Having identified lots of reasons why I had, effectively, stopped blogging and deliberately taken several weeks off I found myself faced with another hurdle: what on earth do I post first if I am to attempt blogging again?
Should it be council or ward related (despite my feeling I should be less Wandsworth-centric), should it be personal (given that I’m keen to start making it a slightly more personal blog), or should it be a tedious navel gazing blog post about posting on a blog? Or perhaps a topical post about snow? (You’d be better off looking at wandsworth.gov.uk/snow, or just re-read some of my old ones.)
In the end, I decided it would be none of these. Instead it would be dedicated to my (sort of) home town. A simple and frivolous proof that it is the greatest place on earth: because Lego say so.

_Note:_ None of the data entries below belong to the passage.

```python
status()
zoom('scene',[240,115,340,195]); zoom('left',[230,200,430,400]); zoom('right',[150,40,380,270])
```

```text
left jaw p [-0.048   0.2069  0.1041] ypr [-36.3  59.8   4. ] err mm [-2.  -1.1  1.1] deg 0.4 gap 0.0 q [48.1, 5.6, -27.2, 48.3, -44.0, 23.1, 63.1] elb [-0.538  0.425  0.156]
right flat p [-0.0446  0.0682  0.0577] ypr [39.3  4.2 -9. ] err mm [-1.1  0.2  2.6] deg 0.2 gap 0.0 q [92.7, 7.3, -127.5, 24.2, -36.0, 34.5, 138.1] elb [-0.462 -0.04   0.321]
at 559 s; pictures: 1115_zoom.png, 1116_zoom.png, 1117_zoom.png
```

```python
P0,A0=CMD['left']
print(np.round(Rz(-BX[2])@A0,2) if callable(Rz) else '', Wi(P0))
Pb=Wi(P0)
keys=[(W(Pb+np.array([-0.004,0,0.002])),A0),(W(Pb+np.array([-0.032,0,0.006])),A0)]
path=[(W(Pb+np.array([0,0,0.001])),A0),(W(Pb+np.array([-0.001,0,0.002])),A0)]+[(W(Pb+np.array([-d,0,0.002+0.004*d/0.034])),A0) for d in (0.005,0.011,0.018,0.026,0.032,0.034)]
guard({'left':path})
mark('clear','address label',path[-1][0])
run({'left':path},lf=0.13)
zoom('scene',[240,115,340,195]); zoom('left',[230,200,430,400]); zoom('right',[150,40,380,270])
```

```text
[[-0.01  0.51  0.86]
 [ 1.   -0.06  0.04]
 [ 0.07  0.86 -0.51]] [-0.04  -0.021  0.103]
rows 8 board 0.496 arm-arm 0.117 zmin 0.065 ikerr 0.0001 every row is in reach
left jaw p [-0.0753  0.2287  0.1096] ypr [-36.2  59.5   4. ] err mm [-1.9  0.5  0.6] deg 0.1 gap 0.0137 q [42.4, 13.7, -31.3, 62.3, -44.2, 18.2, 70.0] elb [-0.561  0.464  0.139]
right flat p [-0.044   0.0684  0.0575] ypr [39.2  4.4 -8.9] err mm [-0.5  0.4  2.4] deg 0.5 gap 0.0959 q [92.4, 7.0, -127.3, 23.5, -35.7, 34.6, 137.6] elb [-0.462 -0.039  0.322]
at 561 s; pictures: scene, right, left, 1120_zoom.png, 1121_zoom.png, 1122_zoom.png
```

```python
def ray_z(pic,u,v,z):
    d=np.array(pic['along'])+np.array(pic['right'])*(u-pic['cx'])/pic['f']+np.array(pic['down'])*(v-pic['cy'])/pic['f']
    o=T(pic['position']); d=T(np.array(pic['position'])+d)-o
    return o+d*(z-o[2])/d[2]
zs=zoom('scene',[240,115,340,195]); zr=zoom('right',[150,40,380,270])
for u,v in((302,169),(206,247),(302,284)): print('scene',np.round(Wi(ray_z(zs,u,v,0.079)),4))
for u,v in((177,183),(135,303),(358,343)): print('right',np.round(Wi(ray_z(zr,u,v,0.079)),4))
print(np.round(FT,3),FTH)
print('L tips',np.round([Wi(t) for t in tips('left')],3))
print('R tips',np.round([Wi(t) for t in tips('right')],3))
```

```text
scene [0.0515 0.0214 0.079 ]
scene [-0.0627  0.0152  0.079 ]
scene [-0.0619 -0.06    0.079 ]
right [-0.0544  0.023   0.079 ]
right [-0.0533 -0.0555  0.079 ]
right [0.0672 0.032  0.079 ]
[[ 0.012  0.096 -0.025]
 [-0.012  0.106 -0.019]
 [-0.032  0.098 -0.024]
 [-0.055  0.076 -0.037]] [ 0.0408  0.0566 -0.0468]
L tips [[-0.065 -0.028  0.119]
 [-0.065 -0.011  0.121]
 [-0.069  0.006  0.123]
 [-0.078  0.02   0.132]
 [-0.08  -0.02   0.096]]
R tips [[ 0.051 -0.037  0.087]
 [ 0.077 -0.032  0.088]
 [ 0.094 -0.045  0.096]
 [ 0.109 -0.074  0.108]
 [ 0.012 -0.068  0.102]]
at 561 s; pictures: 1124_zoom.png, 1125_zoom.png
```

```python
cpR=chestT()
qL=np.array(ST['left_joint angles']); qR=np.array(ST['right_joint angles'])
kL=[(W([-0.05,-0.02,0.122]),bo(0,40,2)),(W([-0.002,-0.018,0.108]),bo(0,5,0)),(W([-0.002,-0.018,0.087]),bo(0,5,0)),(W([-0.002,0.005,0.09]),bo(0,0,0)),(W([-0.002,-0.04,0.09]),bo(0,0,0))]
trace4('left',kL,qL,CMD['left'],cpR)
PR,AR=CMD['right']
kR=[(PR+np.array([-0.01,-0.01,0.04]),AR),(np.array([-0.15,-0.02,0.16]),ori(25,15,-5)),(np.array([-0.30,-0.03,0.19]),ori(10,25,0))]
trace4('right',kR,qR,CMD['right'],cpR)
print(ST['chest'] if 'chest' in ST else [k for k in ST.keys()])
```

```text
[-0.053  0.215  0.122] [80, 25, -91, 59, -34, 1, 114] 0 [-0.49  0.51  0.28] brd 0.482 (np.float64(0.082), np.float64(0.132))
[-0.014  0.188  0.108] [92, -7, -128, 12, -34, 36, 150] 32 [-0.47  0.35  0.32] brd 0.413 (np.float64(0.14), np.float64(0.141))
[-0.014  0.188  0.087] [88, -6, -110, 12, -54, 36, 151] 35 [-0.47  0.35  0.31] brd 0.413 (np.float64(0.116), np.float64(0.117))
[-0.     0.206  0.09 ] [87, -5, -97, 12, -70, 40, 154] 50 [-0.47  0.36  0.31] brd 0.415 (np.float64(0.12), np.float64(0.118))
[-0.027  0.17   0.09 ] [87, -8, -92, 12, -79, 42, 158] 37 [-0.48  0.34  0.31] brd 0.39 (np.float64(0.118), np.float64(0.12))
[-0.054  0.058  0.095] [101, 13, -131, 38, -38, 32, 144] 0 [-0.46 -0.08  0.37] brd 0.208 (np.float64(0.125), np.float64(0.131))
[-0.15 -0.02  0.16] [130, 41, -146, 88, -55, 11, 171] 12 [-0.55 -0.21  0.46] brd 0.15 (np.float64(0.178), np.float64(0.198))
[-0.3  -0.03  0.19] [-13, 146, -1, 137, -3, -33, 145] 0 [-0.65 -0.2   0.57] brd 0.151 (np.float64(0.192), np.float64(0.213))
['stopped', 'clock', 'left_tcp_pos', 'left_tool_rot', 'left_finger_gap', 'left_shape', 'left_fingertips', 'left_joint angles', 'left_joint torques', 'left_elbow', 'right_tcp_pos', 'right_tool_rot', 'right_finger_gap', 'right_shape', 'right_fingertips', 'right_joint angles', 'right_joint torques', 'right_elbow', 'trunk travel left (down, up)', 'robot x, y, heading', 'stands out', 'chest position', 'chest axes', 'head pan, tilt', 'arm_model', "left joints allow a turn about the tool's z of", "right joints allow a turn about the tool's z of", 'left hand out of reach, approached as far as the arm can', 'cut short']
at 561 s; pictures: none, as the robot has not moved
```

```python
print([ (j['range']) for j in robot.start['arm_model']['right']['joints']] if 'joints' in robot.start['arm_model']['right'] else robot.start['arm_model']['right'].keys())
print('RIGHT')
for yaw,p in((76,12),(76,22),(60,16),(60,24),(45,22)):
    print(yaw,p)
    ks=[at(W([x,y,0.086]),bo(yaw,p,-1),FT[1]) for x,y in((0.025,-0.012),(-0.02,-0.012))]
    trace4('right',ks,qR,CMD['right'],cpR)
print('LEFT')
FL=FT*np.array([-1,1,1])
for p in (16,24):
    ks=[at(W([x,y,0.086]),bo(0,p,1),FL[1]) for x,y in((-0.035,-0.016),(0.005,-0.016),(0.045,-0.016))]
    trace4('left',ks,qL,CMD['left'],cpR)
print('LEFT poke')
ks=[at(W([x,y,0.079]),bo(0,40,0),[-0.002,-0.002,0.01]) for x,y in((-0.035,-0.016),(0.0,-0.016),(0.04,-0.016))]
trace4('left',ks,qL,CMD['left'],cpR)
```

That hometown is Great Grimsby. Often the butt of jokes, but if you have ever been to Miniland at Legoland Windsor you will see no fewer than four Grimsby buildings memoralised in brick form.
The Grimsby Dock Tower – a local landmark built by the Victorians to provide hydraulic power for the dock gates but made redundant by technology almost as soon as it was complete.
The dock offices – a rather imposing building spoilt by pointless construction of a road bridge made redundant almost as soon as it was complete because hardly any trains use the line it crosses. (My main memories of this are going with my father to collect his wages and a rather striking warning poster of a crane driver having his fingers amputated by his crane door.)
The flour mill – a huge building on the side of the almost entirely disused Alexandra Dock. I very nearly rented a flat here when I was narrowly losing (by 11,000 votes, give or take) the Grimsby seat in 2000-2001, but was put off by tales of rat infestation.
Corporation Bridge – allegedly functional, but sadly unused, lifting bridge that spans the aforementioned Alexandra Dock.
And there you have it. Independent evidence that Grimsby is the greatest place on earth.
I suspect that excluding capital cities, nowhere else can boast that sort of representation at Legoland. I also wonder if on a landmark per capita basis it even beats London.
As Elton John said: “Grimsby, a thousand delights couldn’t match the sweet sights of my Grimsby. Oh, England is fair, but there’s none that compare with my Grimsby.”